La propia Juana, convertida en una fiera, comandó la hazaña, a lomo de su caballo y sable en mano, como solía hacerlo, y se dice que fue ella en persona quien arrebató el pabellón del Rey de manos del abanderado y los paseó triunfante por el campo de batalla. El remate de la acción fue la captura y fusilamiento de catorce oficiales españoles.

La represalia no tardó en llegar y poco después los villorrios más cercanos fueron arrasados por soldados de Pezuela, que regresaron a Chuquisaca con la cabeza de los insurrectos clavados en la punta de sus lanzas. Así estaban las cosas en el Alto Perú.

Por esta acción, el general Manuel Belgrano recomendó que se la nombrara Teniente Coronela del Ejército. Sin embargo, el destino no tardaría en volver a ensañarse con Juana. El 14 de septiembre de aquel mismo año, le arrebató a su amado Manuel.

Padilla murió, paradójicamente, en el sitio defendido por su mujer: El Villar, sólo que esta vez las fuerzas enemigas eran muy superiores y pusieron rápidamente en fuga a los patriotas. La persecución duró poco: Padilla cayó en manos de los españoles, y el que comandaba la partida lo derribó de un pistoletazo. Luego de degollarlo, su cabeza fue exhibida en la plaza de La Laguna, a la vista de todos, para que supieran la suerte que les esperaba si se atrevían a seguir los pasos del guerrillero.

Juana, con el dolor a cuestas, se dirigió a Salta, donde se puso a las órdenes de Martín Miguel de Guemes, convertido ya en el último baluarte de la frontera Norte. Luchó junto a él hasta 1821, año en que el general perdió la vida.

El final de una luchadora
Lo que vino después fue muy triste. La guerra concluyó en 1824, con la última gran batalla librada en el Alto Perú, la de Ayacucho. Poco después, la región en la que había corrido tanta sangre quedó convertida en una república independiente: Bolivia, bautizada así en homenaje a Simón Bolívar. El mismo que un año después la ascendió a Coronela. Sin embargo, la buena nueva no cambió la suerte de Juana, que finalmente pudo regresar a sus pagos pero se encontró rodeada por la miseria y huérfana de ayuda, y así pasó lo que le quedaba de vida.

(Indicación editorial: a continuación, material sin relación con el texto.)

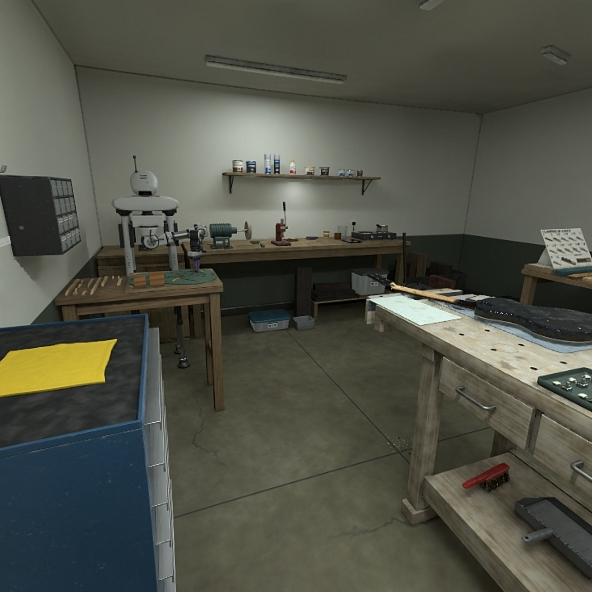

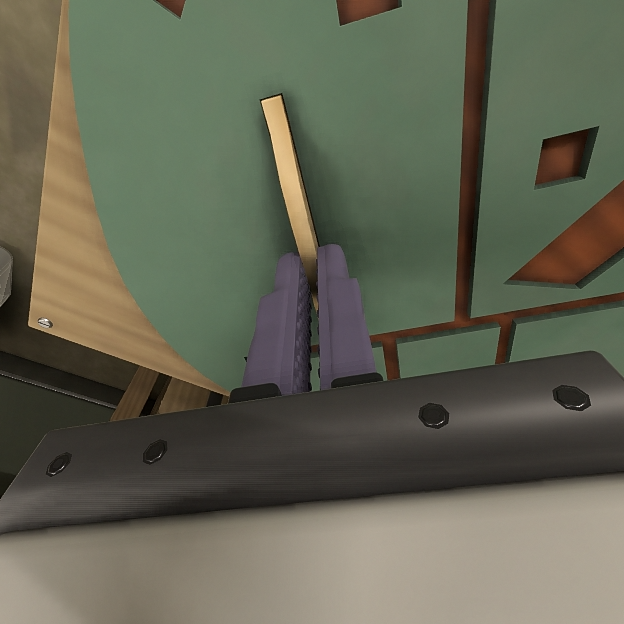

Juana Azurduy murió en la madrugada del 25 de mayo de 1862, a los ochenta y dos años, pobre y olvidada. “En su casa y en comunión de la Santa Madre la Iglesia, doña Juana, mayor de ochenta años, viuda del Coronel Padilla, vecina de esta Parroquia. Para morir recibió todos los Santos Sacramentos necesarios, y después de rezado su oficio con cruz baja se sepultó en el Panteón General de esta ciudad”. Así reza la partida de defunción. Sus restos se conservan en una urna en la Casa de la Libertad, en la vieja Chuquisaca, donde fueron trasladados en 1962, centenario de su muerte.

El 14 de julio de 2009, el gobierno argentino dictó el Decreto 892/09 promoviéndola al grado de Generala post mortem.

Además, la recuerda una hermosa samba que le dedicaran Ariel Ramírez y Félix Luna. A ella, la flor del Alto Perú.